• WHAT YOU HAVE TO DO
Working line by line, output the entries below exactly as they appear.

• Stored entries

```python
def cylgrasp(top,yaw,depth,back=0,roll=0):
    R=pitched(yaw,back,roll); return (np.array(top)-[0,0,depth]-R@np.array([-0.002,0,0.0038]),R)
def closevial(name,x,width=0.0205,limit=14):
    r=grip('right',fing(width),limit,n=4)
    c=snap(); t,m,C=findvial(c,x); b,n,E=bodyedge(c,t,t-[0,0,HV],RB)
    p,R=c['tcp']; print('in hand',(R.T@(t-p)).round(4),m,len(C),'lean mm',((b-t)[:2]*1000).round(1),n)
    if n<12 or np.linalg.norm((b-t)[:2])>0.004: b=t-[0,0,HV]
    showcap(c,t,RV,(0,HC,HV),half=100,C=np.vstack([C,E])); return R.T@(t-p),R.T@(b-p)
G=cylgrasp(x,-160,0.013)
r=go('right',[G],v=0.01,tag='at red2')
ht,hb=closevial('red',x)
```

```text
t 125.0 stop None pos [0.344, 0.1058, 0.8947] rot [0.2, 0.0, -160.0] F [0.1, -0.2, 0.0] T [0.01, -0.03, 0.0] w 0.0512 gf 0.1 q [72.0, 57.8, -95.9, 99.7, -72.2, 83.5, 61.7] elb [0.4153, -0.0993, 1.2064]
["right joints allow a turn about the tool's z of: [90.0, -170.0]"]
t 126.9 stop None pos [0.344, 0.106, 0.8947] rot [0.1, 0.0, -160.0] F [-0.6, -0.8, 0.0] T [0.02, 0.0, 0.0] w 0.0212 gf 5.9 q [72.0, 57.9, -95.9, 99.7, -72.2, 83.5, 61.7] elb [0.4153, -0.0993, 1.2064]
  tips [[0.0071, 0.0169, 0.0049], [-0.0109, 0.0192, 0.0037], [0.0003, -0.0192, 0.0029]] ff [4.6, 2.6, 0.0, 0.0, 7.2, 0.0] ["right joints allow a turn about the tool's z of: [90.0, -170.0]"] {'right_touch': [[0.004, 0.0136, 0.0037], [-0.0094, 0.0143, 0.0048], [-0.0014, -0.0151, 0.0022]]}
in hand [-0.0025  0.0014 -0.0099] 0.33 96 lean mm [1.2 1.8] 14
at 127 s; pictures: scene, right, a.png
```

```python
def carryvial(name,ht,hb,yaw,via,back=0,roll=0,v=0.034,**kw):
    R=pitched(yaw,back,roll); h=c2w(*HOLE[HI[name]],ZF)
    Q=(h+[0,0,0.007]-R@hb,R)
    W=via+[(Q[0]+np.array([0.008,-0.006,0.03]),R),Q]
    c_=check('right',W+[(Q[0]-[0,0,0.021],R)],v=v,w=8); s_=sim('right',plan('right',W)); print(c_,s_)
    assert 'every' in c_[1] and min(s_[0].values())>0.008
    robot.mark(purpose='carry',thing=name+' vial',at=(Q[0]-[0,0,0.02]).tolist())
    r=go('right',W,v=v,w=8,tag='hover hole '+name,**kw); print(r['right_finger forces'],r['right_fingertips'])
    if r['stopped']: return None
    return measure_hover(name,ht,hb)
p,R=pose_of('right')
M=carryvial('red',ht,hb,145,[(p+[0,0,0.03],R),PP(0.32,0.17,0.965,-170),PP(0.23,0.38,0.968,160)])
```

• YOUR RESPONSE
```python
def cylgrasp(top,yaw,depth,back=0,roll=0):
    R=pitched(yaw,back,roll); return (np.array(top)-[0,0,depth]-R@np.array([-0.002,0,0.0038]),R)
def closevial(name,x,width=0.0205,limit=14):
    r=grip('right',fing(width),limit,n=4)
    c=snap(); t,m,C=findvial(c,x); b,n,E=bodyedge(c,t,t-[0,0,HV],RB)
    p,R=c['tcp']; print('in hand',(R.T@(t-p)).round(4),m,len(C),'lean mm',((b-t)[:2]*1000).round(1),n)
    if n<12 or np.linalg.norm((b-t)[:2])>0.004: b=t-[0,0,HV]
    showcap(c,t,RV,(0,HC,HV),half=100,C=np.vstack([C,E])); return R.T@(t-p),R.T@(b-p)
G=cylgrasp(x,-160,0.013)
r=go('right',[G],v=0.01,tag='at red2')
ht,hb=closevial('red',x)
```

```text
t 125.0 stop None pos [0.344, 0.1058, 0.8947] rot [0.2, 0.0, -160.0] F [0.1, -0.2, 0.0] T [0.01, -0.03, 0.0] w 0.0512 gf 0.1 q [72.0, 57.8, -95.9, 99.7, -72.2, 83.5, 61.7] elb [0.4153, -0.0993, 1.2064]
["right joints allow a turn about the tool's z of: [90.0, -170.0]"]
t 126.9 stop None pos [0.344, 0.106, 0.8947] rot [0.1, 0.0, -160.0] F [-0.6, -0.8, 0.0] T [0.02, 0.0, 0.0] w 0.0212 gf 5.9 q [72.0, 57.9, -95.9, 99.7, -72.2, 83.5, 61.7] elb [0.4153, -0.0993, 1.2064]
  tips [[0.0071, 0.0169, 0.0049], [-0.0109, 0.0192, 0.0037], [0.0003, -0.0192, 0.0029]] ff [4.6, 2.6, 0.0, 0.0, 7.2, 0.0] ["right joints allow a turn about the tool's z of: [90.0, -170.0]"] {'right_touch': [[0.004, 0.0136, 0.0037], [-0.0094, 0.0143, 0.0048], [-0.0014, -0.0151, 0.0022]]}
in hand [-0.0025  0.0014 -0.0099] 0.33 96 lean mm [1.2 1.8] 14
at 127 s; pictures: scene, right, a.png
```

```python
def carryvial(name,ht,hb,yaw,via,back=0,roll=0,v=0.034,**kw):
    R=pitched(yaw,back,roll); h=c2w(*HOLE[HI[name]],ZF)
    Q=(h+[0,0,0.007]-R@hb,R)
    W=via+[(Q[0]+np.array([0.008,-0.006,0.03]),R),Q]
    c_=check('right',W+[(Q[0]-[0,0,0.021],R)],v=v,w=8); s_=sim('right',plan('right',W)); print(c_,s_)
    assert 'every' in c_[1] and min(s_[0].values())>0.008
    robot.mark(purpose='carry',thing=name+' vial',at=(Q[0]-[0,0,0.02]).tolist())
    r=go('right',W,v=v,w=8,tag='hover hole '+name,**kw); print(r['right_finger forces'],r['right_fingertips'])
    if r['stopped']: return None
    return measure_hover(name,ht,hb)
p,R=pose_of('right')
M=carryvial('red',ht,hb,145,[(p+[0,0,0.03],R),PP(0.32,0.17,0.965,-170),PP(0.23,0.38,0.968,160)])
```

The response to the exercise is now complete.